Tech lay-offs in China extend into year-end as Bilibili and Weibo cut headcount in worsening economy
- Video streaming platform Bilibili and Twitter-like microblogging service Weibo have cut hundreds of people from their workforce
- Across the country, joblessness is especially acute among youth, for whom the tech sector is one of the biggest employers
Job losses in China’s technology sector show no sign of easing as 2022 nears its end, with video-streaming platform Bilibili and Twitter-like microblogging service Weibo laying off hundreds of employees under the name of “business optimisation” amid a challenging economy.
While Chinese tech firms rarely admit to slashing jobs because lay-offs involving more than 20 employees require intervention from labour authorities under Chinese law, many companies have been carrying out so-called business restructuring since last year in a rush to cut costs.

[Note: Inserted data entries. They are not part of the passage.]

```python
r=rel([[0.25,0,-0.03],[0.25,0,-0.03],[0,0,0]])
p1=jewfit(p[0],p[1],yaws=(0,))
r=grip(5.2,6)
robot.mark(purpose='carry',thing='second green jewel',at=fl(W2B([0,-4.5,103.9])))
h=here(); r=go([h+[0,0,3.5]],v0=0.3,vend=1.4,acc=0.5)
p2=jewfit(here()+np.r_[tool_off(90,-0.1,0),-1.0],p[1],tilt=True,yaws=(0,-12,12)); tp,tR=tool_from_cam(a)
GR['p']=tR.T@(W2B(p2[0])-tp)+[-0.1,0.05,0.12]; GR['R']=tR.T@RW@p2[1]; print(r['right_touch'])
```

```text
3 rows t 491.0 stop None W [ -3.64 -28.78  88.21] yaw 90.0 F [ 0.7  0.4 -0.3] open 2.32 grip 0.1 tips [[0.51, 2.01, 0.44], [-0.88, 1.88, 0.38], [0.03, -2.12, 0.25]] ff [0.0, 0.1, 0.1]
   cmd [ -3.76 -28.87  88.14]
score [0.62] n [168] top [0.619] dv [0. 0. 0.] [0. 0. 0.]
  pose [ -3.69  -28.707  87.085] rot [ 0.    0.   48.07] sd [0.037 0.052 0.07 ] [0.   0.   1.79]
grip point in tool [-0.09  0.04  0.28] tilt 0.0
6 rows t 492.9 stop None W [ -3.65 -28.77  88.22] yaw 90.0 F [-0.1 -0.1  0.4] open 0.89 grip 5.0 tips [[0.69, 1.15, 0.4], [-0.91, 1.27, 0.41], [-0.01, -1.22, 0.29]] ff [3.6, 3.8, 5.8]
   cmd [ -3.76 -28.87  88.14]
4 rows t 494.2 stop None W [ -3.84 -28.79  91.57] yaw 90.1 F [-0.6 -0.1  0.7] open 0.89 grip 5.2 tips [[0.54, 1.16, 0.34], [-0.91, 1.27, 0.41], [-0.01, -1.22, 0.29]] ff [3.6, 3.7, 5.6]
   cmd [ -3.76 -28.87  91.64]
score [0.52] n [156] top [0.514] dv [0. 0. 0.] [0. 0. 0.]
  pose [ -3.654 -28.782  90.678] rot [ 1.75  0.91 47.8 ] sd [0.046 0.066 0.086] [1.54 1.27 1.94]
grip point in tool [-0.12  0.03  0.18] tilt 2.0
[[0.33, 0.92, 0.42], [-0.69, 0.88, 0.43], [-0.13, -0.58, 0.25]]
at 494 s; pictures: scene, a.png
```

The latest round of lay-offs at Shanghai-based Bilibili affects the company’s live-streaming and product divisions, according to two people familiar with the matter, who declined to be named because they were not authorised to speak with media.
Bilibili said in a statement on Wednesday that it has been adjusting some businesses, but there have been “no large-scale lay-offs”.
The year-end adjustments came after the company trimmed about 20 per cent of its positions in May, according to several Chinese media reports. Chen Rui, chairman and CEO of Bilibili, said in an earnings call last month that one of the company’s priorities was to cut losses.
While the precise reduction in headcount will only be revealed early next year when Hong Kong- and Nasdaq-listed Bilibili releases its annual report, the job cuts mark a sharp contrast with its boom years.
Bilibili’s payroll size ballooned a whopping 80 per cent from under 4,800 to over 8,600 in 2020, and grew a further 42 per cent to nearly 12,300 by the end of 2021.
Beijing-based and Nasdaq-listed Weibo, which had a roughly 6,100-strong workforce at the end of 2021, also let go of an unknown number of employees this week, according to one person currently employed at the company.
Weibo did not respond to a request for comment
China’s tech sector, which had for years been a major job creator for young and well-educated workers, has seen a wave of lay-offs over the past months.
Across the country, joblessness is especially acute among youth: while the overall urban unemployment rate in China was 5.5 per cent at the end of October, the rate for those between 16 and 24 years old was more than three times greater at 17.9 per cent.
Reports of jobs cuts in the tech sector were so intense that China’s internet regulator made a rare statement this April to allay concerns, saying that employment in the country’s top 12 internet firms, including Bilibili and Weibo, remained strong, with a net growth of 79,100 jobs from July 2021 to March 2022.
In the following months, however, data disclosed by China’s Big Tech firms revealed deepening job cuts.
E-commerce giant Alibaba Group Holding slashed almost 1,800 employees from its payroll in the third quarter, after reducing nearly 10,000 workers in the previous quarter. It retained roughly 243,900 personnel as of the end of September.
Alibaba owns the South China Morning Post.
The job cuts in Chinese tech companies, which came amid a regulatory crackdown on the industry and an economic slowdown, happened in tandem with lay-offs at their global counterparts.
Around the globe, job reduction in 917 tech companies affected more than 144,500 people this year, according to a tally by Layoffs.fyi, a website that tracks job cuts in the sector.